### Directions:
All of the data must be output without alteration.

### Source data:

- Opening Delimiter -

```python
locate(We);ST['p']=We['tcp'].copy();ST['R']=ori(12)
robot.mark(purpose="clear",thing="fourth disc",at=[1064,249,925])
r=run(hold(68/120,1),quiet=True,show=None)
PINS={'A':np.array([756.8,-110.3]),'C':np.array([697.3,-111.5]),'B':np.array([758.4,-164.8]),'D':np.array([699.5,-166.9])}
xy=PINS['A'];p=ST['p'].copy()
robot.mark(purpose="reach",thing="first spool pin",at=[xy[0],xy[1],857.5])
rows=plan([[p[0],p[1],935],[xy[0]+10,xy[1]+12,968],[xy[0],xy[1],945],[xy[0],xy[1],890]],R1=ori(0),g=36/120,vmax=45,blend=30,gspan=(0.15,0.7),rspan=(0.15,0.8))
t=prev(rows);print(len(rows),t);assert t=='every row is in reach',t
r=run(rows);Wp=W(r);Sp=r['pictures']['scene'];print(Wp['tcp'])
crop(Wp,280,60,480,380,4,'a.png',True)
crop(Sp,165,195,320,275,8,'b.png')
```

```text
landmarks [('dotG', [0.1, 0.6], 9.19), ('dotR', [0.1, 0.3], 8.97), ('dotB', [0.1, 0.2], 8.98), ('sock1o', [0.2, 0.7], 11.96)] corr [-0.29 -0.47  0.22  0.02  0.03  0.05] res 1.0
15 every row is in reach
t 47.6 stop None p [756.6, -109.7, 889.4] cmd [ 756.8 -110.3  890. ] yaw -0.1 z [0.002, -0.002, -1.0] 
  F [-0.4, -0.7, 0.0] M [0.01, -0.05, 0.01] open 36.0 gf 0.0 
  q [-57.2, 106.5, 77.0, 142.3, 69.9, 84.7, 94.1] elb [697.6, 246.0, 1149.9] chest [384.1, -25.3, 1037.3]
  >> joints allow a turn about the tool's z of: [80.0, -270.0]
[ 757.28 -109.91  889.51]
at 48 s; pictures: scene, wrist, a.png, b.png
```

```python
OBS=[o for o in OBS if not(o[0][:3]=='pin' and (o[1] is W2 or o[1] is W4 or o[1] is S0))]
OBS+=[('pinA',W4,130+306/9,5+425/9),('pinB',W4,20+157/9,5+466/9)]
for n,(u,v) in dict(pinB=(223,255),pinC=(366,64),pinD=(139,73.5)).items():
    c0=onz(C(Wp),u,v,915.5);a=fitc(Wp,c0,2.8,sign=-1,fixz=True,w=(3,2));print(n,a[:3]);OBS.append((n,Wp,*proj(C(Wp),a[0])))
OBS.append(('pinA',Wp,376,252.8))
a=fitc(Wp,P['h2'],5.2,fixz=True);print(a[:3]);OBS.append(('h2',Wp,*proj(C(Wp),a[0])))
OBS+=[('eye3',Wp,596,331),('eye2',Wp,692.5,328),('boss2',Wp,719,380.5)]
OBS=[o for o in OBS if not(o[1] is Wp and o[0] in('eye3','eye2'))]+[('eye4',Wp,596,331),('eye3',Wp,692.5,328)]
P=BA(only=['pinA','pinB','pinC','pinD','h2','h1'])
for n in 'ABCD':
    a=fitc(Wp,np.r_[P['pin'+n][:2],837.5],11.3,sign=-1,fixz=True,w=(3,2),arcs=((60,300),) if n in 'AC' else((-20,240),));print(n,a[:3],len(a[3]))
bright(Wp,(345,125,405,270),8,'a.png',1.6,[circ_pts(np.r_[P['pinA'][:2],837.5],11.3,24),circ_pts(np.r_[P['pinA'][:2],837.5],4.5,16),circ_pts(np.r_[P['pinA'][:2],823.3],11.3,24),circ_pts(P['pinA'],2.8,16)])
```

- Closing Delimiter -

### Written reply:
```python
locate(We);ST['p']=We['tcp'].copy();ST['R']=ori(12)
robot.mark(purpose="clear",thing="fourth disc",at=[1064,249,925])
r=run(hold(68/120,1),quiet=True,show=None)
PINS={'A':np.array([756.8,-110.3]),'C':np.array([697.3,-111.5]),'B':np.array([758.4,-164.8]),'D':np.array([699.5,-166.9])}
xy=PINS['A'];p=ST['p'].copy()
robot.mark(purpose="reach",thing="first spool pin",at=[xy[0],xy[1],857.5])
rows=plan([[p[0],p[1],935],[xy[0]+10,xy[1]+12,968],[xy[0],xy[1],945],[xy[0],xy[1],890]],R1=ori(0),g=36/120,vmax=45,blend=30,gspan=(0.15,0.7),rspan=(0.15,0.8))
t=prev(rows);print(len(rows),t);assert t=='every row is in reach',t
r=run(rows);Wp=W(r);Sp=r['pictures']['scene'];print(Wp['tcp'])
crop(Wp,280,60,480,380,4,'a.png',True)
crop(Sp,165,195,320,275,8,'b.png')
```

```text
landmarks [('dotG', [0.1, 0.6], 9.19), ('dotR', [0.1, 0.3], 8.97), ('dotB', [0.1, 0.2], 8.98), ('sock1o', [0.2, 0.7], 11.96)] corr [-0.29 -0.47  0.22  0.02  0.03  0.05] res 1.0
15 every row is in reach
t 47.6 stop None p [756.6, -109.7, 889.4] cmd [ 756.8 -110.3  890. ] yaw -0.1 z [0.002, -0.002, -1.0] 
  F [-0.4, -0.7, 0.0] M [0.01, -0.05, 0.01] open 36.0 gf 0.0 
  q [-57.2, 106.5, 77.0, 142.3, 69.9, 84.7, 94.1] elb [697.6, 246.0, 1149.9] chest [384.1, -25.3, 1037.3]
  >> joints allow a turn about the tool's z of: [80.0, -270.0]
[ 757.28 -109.91  889.51]
at 48 s; pictures: scene, wrist, a.png, b.png
```

```python
OBS=[o for o in OBS if not(o[0][:3]=='pin' and (o[1] is W2 or o[1] is W4 or o[1] is S0))]
OBS+=[('pinA',W4,130+306/9,5+425/9),('pinB',W4,20+157/9,5+466/9)]
for n,(u,v) in dict(pinB=(223,255),pinC=(366,64),pinD=(139,73.5)).items():
    c0=onz(C(Wp),u,v,915.5);a=fitc(Wp,c0,2.8,sign=-1,fixz=True,w=(3,2));print(n,a[:3]);OBS.append((n,Wp,*proj(C(Wp),a[0])))
OBS.append(('pinA',Wp,376,252.8))
a=fitc(Wp,P['h2'],5.2,fixz=True);print(a[:3]);OBS.append(('h2',Wp,*proj(C(Wp),a[0])))
OBS+=[('eye3',Wp,596,331),('eye2',Wp,692.5,328),('boss2',Wp,719,380.5)]
OBS=[o for o in OBS if not(o[1] is Wp and o[0] in('eye3','eye2'))]+[('eye4',Wp,596,331),('eye3',Wp,692.5,328)]
P=BA(only=['pinA','pinB','pinC','pinD','h2','h1'])
for n in 'ABCD':
    a=fitc(Wp,np.r_[P['pin'+n][:2],837.5],11.3,sign=-1,fixz=True,w=(3,2),arcs=((60,300),) if n in 'AC' else((-20,240),));print(n,a[:3],len(a[3]))
bright(Wp,(345,125,405,270),8,'a.png',1.6,[circ_pts(np.r_[P['pinA'][:2],837.5],11.3,24),circ_pts(np.r_[P['pinA'][:2],837.5],4.5,16),circ_pts(np.r_[P['pinA'][:2],823.3],11.3,24),circ_pts(P['pinA'],2.8,16)])
```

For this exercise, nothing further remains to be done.